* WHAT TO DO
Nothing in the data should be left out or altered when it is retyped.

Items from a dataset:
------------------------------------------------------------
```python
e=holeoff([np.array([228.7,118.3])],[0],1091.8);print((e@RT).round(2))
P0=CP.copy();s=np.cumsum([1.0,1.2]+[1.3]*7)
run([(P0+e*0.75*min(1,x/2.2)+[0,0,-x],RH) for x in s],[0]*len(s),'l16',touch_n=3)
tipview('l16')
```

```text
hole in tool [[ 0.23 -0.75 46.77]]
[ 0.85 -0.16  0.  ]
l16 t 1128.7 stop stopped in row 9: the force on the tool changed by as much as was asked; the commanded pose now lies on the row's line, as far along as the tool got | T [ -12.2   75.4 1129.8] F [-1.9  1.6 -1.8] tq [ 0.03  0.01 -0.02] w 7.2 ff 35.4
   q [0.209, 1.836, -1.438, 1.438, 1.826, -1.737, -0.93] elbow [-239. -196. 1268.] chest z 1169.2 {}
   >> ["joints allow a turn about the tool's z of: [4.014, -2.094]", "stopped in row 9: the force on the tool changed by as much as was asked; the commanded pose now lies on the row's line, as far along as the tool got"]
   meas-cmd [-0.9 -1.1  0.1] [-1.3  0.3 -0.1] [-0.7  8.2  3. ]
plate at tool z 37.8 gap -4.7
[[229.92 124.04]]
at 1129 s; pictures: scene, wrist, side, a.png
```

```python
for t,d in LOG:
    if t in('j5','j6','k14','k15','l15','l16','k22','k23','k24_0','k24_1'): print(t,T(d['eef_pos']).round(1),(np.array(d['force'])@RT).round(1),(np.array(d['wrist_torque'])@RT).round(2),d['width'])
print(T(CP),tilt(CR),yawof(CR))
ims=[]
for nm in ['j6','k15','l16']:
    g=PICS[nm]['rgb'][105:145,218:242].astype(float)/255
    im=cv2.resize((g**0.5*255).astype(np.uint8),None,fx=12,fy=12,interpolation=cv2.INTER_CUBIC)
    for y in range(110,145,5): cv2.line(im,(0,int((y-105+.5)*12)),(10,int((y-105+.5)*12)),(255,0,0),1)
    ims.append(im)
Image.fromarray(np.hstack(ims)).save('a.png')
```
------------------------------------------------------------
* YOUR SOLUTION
```python
e=holeoff([np.array([228.7,118.3])],[0],1091.8);print((e@RT).round(2))
P0=CP.copy();s=np.cumsum([1.0,1.2]+[1.3]*7)
run([(P0+e*0.75*min(1,x/2.2)+[0,0,-x],RH) for x in s],[0]*len(s),'l16',touch_n=3)
tipview('l16')
```

```text
hole in tool [[ 0.23 -0.75 46.77]]
[ 0.85 -0.16  0.  ]
l16 t 1128.7 stop stopped in row 9: the force on the tool changed by as much as was asked; the commanded pose now lies on the row's line, as far along as the tool got | T [ -12.2   75.4 1129.8] F [-1.9  1.6 -1.8] tq [ 0.03  0.01 -0.02] w 7.2 ff 35.4
   q [0.209, 1.836, -1.438, 1.438, 1.826, -1.737, -0.93] elbow [-239. -196. 1268.] chest z 1169.2 {}
   >> ["joints allow a turn about the tool's z of: [4.014, -2.094]", "stopped in row 9: the force on the tool changed by as much as was asked; the commanded pose now lies on the row's line, as far along as the tool got"]
   meas-cmd [-0.9 -1.1  0.1] [-1.3  0.3 -0.1] [-0.7  8.2  3. ]
plate at tool z 37.8 gap -4.7
[[229.92 124.04]]
at 1129 s; pictures: scene, wrist, side, a.png
```

```python
for t,d in LOG:
    if t in('j5','j6','k14','k15','l15','l16','k22','k23','k24_0','k24_1'): print(t,T(d['eef_pos']).round(1),(np.array(d['force'])@RT).round(1),(np.array(d['wrist_torque'])@RT).round(2),d['width'])
print(T(CP),tilt(CR),yawof(CR))
ims=[]
for nm in ['j6','k15','l16']:
    g=PICS[nm]['rgb'][105:145,218:242].astype(float)/255
    im=cv2.resize((g**0.5*255).astype(np.uint8),None,fx=12,fy=12,interpolation=cv2.INTER_CUBIC)
    for y in range(110,145,5): cv2.line(im,(0,int((y-105+.5)*12)),(10,int((y-105+.5)*12)),(255,0,0),1)
    ims.append(im)
Image.fromarray(np.hstack(ims)).save('a.png')
```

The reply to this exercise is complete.